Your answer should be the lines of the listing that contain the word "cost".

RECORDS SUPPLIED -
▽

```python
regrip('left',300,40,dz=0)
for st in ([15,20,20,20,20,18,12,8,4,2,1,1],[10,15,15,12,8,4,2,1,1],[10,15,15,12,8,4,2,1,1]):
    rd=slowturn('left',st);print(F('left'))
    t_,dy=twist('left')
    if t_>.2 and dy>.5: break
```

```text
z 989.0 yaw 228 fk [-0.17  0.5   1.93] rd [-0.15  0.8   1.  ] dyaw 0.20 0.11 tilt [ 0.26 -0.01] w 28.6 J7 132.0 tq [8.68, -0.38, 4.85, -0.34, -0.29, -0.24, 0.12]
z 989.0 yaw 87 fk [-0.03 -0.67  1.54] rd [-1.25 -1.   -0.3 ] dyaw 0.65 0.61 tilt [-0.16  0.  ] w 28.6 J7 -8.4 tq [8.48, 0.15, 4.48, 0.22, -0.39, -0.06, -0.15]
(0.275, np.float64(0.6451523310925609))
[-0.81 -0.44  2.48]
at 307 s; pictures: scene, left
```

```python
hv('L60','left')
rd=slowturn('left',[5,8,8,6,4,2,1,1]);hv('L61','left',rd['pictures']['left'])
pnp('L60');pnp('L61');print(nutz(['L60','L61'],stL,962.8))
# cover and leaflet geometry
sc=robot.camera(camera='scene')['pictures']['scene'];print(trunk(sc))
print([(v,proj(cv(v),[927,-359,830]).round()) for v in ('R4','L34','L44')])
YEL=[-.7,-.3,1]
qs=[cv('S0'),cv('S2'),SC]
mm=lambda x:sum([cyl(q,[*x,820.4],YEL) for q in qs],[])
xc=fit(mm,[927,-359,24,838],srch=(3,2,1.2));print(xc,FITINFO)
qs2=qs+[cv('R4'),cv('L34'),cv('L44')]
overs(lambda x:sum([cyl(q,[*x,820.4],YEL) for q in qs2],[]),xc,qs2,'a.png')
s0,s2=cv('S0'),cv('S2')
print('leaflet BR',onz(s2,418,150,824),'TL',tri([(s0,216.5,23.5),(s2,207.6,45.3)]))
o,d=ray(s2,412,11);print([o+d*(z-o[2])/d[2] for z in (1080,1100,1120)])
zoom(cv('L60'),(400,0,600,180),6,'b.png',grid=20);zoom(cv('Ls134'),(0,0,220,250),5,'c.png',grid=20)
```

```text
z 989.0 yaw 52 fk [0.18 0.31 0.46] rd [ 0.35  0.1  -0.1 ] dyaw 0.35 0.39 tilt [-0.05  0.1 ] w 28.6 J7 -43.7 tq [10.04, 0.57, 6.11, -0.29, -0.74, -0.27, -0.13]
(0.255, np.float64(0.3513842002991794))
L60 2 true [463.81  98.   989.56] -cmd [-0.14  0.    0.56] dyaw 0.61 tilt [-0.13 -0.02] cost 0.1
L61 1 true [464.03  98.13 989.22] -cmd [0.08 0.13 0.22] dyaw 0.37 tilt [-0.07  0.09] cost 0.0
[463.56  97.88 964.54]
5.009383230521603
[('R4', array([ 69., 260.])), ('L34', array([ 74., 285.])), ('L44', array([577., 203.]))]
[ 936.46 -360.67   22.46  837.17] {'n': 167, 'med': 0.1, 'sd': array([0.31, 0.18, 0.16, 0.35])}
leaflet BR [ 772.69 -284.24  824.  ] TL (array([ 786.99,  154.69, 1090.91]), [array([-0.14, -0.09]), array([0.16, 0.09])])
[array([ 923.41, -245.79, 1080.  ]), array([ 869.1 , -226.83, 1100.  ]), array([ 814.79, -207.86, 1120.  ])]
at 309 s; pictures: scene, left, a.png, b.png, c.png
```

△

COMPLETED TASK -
L60 2 true [463.81  98.   989.56] -cmd [-0.14  0.    0.56] dyaw 0.61 tilt [-0.13 -0.02] cost 0.1
L61 1 true [464.03  98.13 989.22] -cmd [0.08 0.13 0.22] dyaw 0.37 tilt [-0.07  0.09] cost 0.0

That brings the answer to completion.